I Know You Love Me - Now Let Me Die.

- POSTED ON: Dec 31, 2017

It's’s the end of another year.  My seventy-third. 

The body is designed to wear out, and even though I am still in good health, this natural process is happening to me. 

I very much agree with the end-of-life position taken in the article I’ve posted below.




I Know You Love Me — Now Let Me Die

by Louis M. Profeta MD
Emergency Physician


In the old days, she would be propped up on a comfy pillow, in fresh cleaned sheets under the corner window where she would in days gone past watch her children play. Soup would boil on the stove just in case she felt like a sip or two. Perhaps the radio softly played Al Jolson or Glenn Miller, flowers sat on the nightstand, and family quietly came and went.

These were her last days. Spent with familiar sounds, in a familiar room, with familiar smells that gave her a final chance to summon memories that will help carry her away. She might have offered a hint of a smile or a soft squeeze of the hand but it was all right if she didn’t. She lost her own words to tell us that it’s OK to just let her die, but she trusted us to be her voice and we took that trust to heart.

You see, that’s how she used to die. We saw our elderly different then.

We could still look at her face and deep into her eyes and see the shadows of a soft, clean, vibrantly innocent child playing on a porch somewhere in the Midwest during the 1920s perhaps. A small rag doll dances and flays as she clutches it in her hand. She laughs with her barefoot brother, who is clad in overalls, as he chases her around the yard with a grasshopper on his finger. She screams and giggles. Her father watches from the porch in a wooden rocker, laughing while mom gently scolds her brother.

We could see her taking a ride for the first time in an automobile, a small pickup with wooden panels driven by a young man with wavy curls. He smiles gently at her while she sits staring at the road ahead; a fleeting wisp of a smile gives her away.
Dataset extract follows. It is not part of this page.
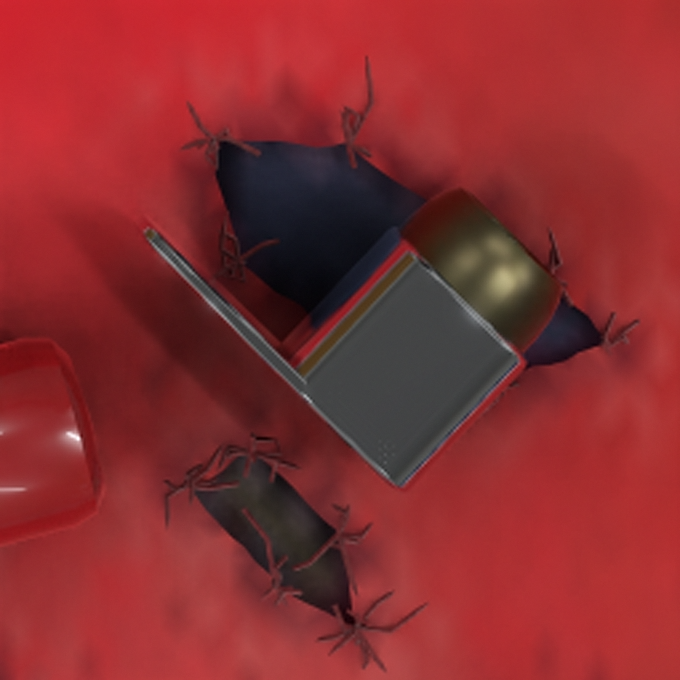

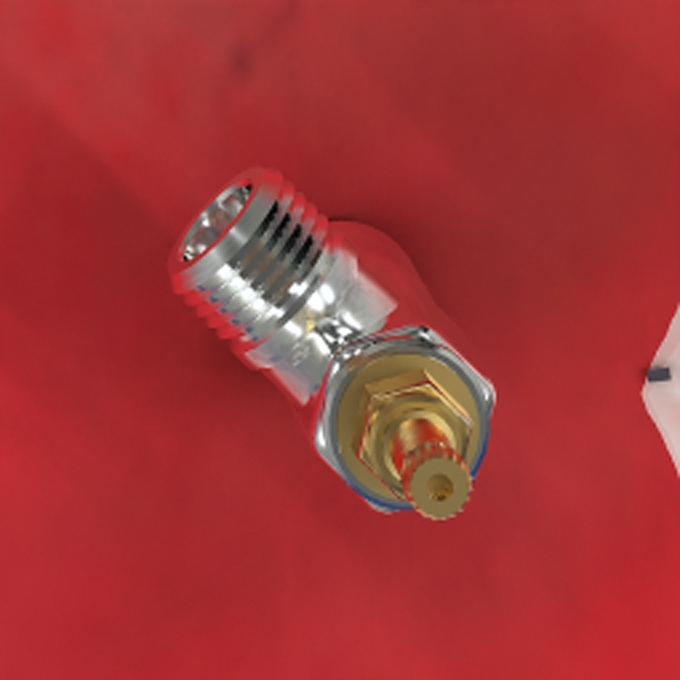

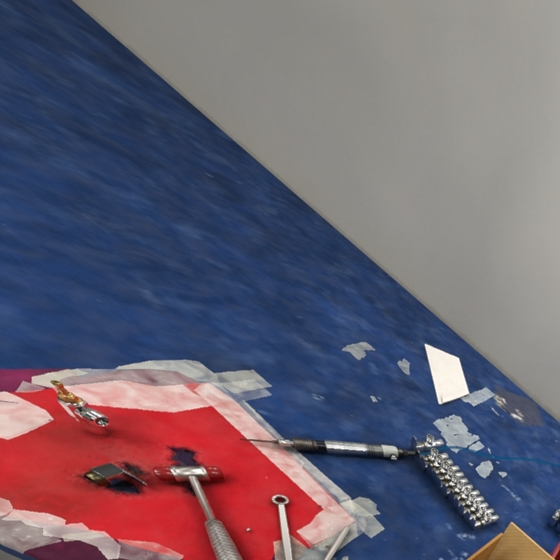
Her hands are folded in her lap, clutching a small beaded purse.

We could see her standing in a small church. She is dressed in white cotton, holding hands with the young man, and saying, “I do.” Her mom watches with tearful eyes. Her dad has since passed. Her new husband lifts her across the threshold, holding her tight. He promises to love and care for her forever. Her life is enriched and happy.
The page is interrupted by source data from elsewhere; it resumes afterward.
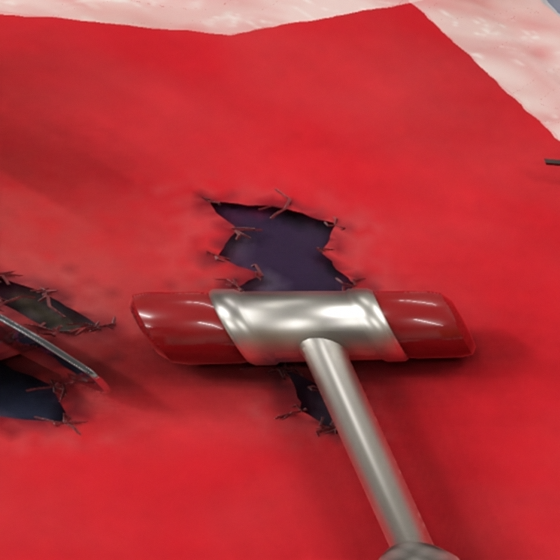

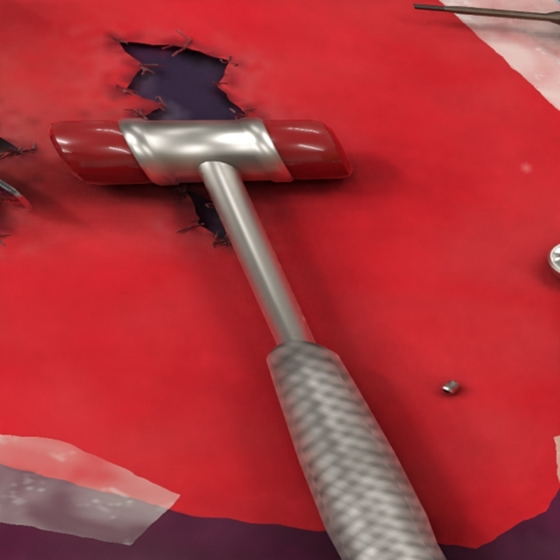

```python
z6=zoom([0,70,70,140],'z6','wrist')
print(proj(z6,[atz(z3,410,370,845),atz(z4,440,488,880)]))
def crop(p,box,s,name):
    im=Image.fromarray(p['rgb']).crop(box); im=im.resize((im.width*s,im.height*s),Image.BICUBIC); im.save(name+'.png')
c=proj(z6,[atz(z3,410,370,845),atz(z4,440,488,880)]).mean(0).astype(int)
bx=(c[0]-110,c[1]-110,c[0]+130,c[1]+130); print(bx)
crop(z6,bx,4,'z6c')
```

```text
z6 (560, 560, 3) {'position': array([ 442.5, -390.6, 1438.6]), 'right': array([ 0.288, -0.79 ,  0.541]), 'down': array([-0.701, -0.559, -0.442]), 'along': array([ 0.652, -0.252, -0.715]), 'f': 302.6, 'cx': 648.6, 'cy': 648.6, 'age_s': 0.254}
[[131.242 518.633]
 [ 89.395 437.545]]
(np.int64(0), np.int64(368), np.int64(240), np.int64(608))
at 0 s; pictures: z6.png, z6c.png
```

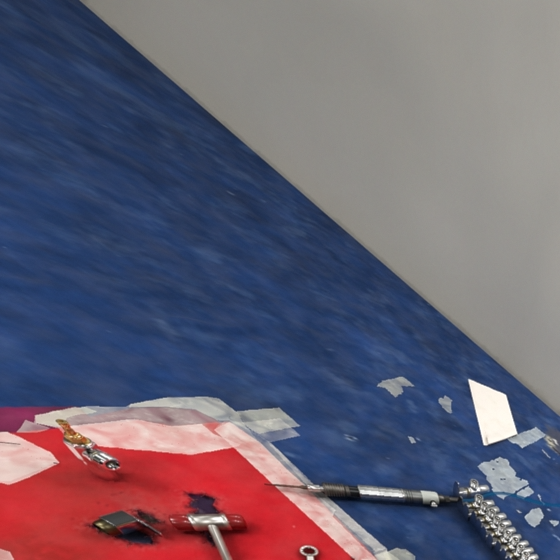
We could see her cradling her infant, cooking breakfast, hanging sheets, loving her family, sending her husband off to war, and her child to school.
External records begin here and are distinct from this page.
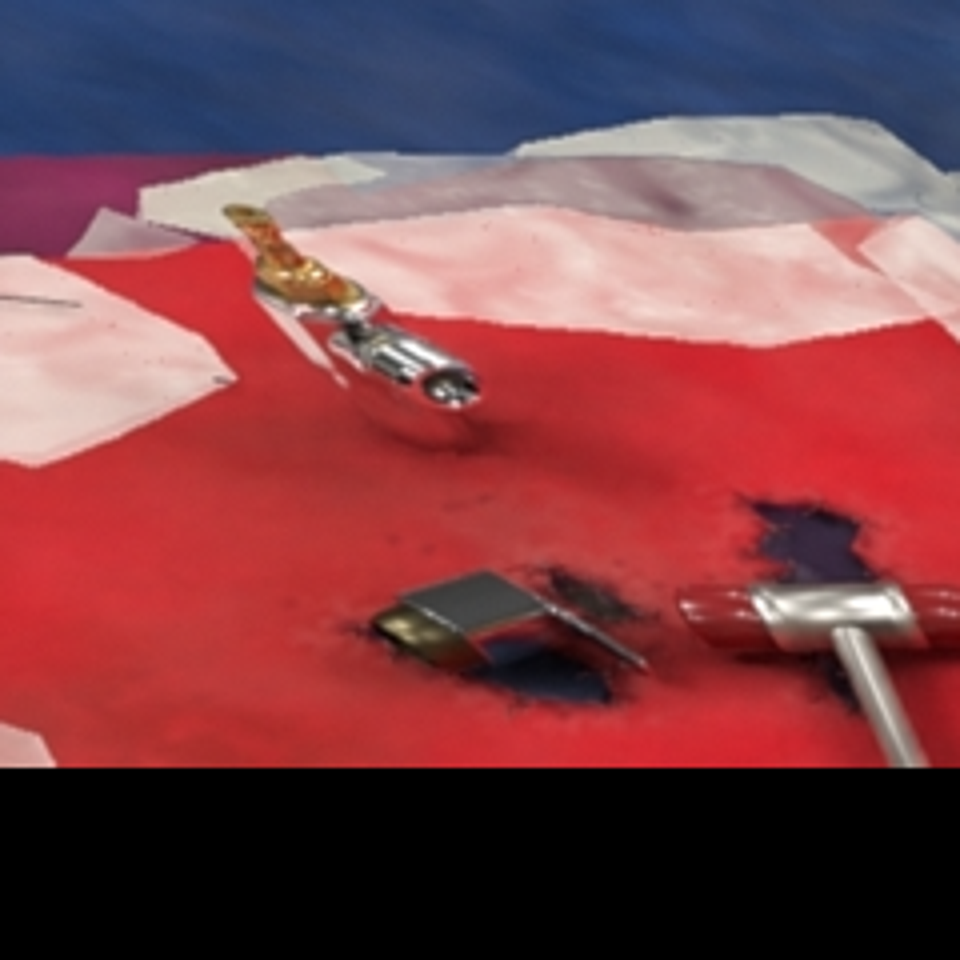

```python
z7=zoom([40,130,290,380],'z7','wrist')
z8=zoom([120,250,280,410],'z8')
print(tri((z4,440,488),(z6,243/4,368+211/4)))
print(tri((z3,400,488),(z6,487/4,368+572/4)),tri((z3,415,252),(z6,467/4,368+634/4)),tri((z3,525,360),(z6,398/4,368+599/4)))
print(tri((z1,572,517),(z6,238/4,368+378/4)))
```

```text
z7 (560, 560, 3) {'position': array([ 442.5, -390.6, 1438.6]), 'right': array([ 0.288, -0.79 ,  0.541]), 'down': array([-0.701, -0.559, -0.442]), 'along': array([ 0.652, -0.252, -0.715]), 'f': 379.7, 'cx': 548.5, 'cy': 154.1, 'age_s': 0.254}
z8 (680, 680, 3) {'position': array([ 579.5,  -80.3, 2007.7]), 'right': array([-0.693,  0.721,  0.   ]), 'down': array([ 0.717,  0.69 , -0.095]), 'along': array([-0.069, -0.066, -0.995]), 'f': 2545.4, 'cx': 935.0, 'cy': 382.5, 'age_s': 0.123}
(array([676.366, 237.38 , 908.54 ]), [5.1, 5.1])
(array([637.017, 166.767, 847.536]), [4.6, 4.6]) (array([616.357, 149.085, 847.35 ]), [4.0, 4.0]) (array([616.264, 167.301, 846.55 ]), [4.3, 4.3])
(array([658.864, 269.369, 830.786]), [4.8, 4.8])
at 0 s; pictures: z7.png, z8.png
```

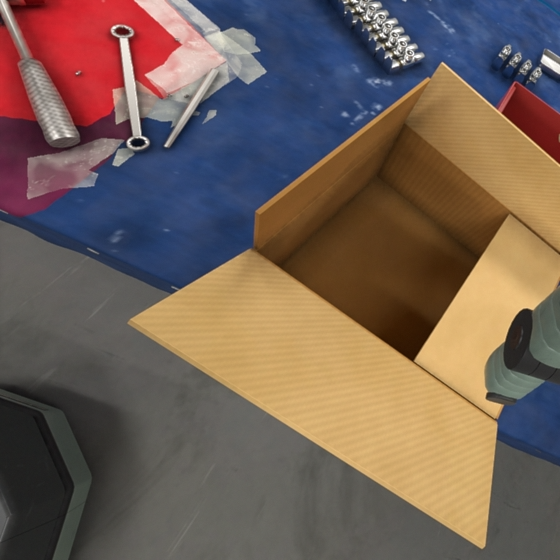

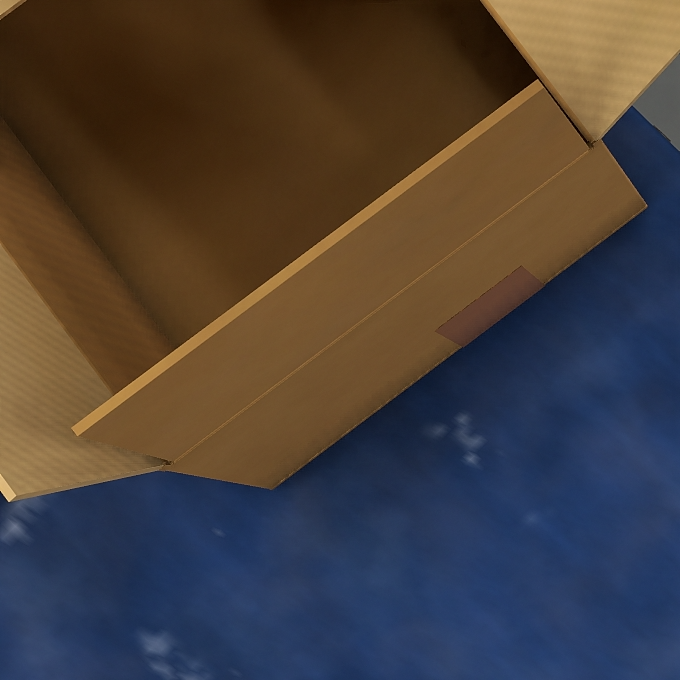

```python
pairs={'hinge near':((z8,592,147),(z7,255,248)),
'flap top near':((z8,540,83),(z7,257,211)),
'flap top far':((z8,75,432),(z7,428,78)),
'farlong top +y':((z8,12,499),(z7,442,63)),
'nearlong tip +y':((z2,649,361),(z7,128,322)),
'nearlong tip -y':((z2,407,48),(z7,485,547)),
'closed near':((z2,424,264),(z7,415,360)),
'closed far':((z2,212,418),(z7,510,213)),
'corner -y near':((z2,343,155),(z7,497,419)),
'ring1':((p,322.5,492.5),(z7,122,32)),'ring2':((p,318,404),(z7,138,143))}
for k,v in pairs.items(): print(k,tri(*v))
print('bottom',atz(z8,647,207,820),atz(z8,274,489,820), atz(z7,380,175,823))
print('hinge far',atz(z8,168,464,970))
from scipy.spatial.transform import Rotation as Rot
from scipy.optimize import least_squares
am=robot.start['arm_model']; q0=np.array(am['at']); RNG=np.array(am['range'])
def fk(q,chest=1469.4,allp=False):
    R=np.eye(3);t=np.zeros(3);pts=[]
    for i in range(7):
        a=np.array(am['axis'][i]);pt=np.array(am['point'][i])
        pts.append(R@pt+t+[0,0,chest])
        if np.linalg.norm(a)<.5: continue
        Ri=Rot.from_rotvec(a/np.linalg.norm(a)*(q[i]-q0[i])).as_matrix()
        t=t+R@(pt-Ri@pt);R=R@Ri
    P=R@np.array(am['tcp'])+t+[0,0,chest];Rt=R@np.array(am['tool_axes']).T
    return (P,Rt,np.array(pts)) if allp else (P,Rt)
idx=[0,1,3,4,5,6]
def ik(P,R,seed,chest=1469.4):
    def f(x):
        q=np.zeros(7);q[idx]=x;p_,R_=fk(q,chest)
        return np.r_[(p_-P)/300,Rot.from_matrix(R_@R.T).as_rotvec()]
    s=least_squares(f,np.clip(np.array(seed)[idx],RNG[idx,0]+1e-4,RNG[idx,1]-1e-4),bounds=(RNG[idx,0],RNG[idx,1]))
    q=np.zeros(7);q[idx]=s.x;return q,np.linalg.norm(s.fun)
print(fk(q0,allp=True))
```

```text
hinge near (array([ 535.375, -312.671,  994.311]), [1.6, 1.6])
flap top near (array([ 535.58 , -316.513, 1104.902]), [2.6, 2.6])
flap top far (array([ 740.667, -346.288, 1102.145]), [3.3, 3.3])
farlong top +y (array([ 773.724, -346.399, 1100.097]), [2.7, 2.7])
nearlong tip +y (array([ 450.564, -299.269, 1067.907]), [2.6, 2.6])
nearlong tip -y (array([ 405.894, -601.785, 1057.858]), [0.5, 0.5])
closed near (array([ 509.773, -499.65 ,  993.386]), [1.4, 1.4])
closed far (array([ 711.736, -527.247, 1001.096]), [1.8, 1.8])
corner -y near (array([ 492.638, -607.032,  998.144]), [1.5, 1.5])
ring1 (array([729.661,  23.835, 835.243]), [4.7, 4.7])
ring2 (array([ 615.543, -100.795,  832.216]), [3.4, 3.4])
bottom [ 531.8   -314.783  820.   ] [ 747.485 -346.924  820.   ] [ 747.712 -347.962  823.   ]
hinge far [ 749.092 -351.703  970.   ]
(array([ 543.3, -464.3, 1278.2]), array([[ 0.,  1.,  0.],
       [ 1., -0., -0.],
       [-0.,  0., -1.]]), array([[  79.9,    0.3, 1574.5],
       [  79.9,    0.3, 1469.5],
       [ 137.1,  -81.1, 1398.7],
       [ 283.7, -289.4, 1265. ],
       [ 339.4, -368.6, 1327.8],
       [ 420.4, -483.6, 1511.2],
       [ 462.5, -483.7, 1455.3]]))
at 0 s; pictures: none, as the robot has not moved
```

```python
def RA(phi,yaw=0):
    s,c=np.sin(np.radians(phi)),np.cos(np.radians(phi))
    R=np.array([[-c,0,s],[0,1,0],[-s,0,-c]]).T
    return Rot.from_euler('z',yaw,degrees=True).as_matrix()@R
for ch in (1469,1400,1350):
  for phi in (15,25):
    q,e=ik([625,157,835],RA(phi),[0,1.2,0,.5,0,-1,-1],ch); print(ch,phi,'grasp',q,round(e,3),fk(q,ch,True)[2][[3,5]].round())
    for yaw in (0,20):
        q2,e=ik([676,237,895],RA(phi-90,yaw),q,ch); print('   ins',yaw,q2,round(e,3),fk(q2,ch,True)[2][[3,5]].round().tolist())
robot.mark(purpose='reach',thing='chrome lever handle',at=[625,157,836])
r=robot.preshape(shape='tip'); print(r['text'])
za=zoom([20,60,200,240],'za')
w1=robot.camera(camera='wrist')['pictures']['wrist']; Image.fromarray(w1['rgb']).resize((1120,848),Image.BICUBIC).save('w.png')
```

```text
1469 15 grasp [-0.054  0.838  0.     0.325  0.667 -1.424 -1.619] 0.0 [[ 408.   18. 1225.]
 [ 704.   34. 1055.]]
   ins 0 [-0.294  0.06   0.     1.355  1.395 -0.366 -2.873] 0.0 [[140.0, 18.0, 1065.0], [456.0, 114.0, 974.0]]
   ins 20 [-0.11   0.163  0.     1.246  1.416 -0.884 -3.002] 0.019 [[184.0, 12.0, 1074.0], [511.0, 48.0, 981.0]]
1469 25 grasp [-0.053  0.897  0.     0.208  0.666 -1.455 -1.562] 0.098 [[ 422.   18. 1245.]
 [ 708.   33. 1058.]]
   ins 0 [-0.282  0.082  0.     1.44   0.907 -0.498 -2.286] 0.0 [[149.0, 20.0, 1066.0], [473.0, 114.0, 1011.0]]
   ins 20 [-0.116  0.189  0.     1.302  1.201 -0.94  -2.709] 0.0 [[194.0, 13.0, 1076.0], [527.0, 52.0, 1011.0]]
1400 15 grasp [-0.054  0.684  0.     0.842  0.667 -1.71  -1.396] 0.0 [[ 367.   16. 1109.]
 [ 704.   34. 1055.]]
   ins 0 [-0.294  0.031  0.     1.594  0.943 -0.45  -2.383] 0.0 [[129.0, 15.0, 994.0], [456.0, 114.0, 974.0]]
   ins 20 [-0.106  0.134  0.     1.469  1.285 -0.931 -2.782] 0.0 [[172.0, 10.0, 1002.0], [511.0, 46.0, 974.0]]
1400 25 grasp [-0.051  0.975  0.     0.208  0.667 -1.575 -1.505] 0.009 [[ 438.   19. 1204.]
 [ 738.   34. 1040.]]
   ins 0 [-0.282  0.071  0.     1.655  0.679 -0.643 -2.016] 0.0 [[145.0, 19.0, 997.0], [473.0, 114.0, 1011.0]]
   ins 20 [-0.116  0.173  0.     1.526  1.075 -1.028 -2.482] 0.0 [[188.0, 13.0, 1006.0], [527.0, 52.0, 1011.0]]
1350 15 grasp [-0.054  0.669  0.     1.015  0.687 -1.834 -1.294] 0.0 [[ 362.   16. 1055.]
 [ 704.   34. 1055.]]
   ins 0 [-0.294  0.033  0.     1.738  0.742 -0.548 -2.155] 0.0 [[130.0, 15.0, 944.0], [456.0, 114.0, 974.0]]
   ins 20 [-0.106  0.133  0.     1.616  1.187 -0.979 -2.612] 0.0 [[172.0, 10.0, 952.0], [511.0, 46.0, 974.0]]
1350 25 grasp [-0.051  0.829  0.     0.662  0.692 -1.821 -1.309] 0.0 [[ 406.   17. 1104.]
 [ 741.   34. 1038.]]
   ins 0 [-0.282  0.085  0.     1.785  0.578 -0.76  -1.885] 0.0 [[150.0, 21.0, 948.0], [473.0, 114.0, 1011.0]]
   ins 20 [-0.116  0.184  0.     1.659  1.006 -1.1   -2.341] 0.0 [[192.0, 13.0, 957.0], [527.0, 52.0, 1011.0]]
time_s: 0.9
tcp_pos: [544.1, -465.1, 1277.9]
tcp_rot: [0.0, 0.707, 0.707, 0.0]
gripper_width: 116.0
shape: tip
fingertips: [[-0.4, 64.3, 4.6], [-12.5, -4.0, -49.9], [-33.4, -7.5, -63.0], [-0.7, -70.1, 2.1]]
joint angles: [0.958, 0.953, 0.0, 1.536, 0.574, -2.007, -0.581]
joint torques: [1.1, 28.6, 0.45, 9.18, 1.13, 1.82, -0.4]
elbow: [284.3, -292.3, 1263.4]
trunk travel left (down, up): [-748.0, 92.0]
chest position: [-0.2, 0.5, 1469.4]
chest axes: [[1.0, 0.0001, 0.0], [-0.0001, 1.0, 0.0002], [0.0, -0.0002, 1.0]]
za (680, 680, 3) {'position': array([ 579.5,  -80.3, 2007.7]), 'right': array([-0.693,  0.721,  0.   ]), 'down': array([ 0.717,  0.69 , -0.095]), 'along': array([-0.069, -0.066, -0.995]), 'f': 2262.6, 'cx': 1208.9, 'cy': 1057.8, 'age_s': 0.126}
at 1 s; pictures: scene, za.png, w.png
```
We could see her welcoming her husband back from battle with a hug that lasts the rest of his life. She buries him on a Saturday under an elm, next to her father. She marries off her child and spends her later years volunteering at church functions before her mind starts to fade and the years take their toll and God says:

It’s time to come home.”

This is how we used to see her before we became blinded by the endless tones of monitors and whirrs of machines, buzzers, buttons and tubes that can add five years to a shell of a body that was entrusted to us and should have been allowed to pass quietly propped up in a corner room, under a window, scents of homemade soup in case she wanted a sip.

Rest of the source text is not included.